I could be almost anywhere in the tropics, but here at Kepong, 16 kilometers north of Malaysia's capital Kuala Lumpur, the land holds something very special. For what seems to the untrained eye to be dense primary rainforest is in fact an area that was denuded as recently as the 1920s. Scrubby vegetation, made up of grasses, ferns and fast-growing pioneer bushes and trees, was all that remained after the forest had been stripped to allow tin mining and vegetable cultivation.

But in 1926 pioneering forestry scientists in the pay of the British colonial government started a grand experiment to reseed, and it's now the only place in the world where there is a very large tract of artificially seeded rainforest—one which has slowly been regenerating for nearly 90 years.

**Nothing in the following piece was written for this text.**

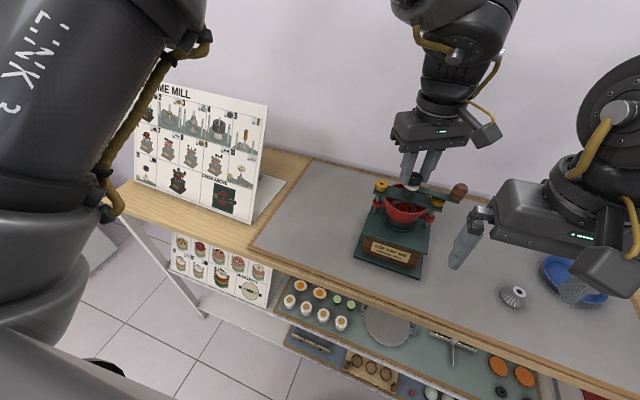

View a slideshow of the Malaysian rainforest regeneration

Today the Forest Research Institute Malaysia (FRIM) has a regeneration experiment that covers 500 hectares and—aside from the years of Japanese occupation during World War II—they have a largely unbroken record of the number, diversity and size of rainforest trees growing here.

What researchers are learning from this experiment is significant, as so much of Malaysia, Indonesia and other tropical nations have been deforested. If the United Nations's plans for reducing emissions from degradation and deforestation are successful, and deforestation can be slowed and eventually reversed, how long will it take—and how easy will it be—to replace the rainforest we've lost?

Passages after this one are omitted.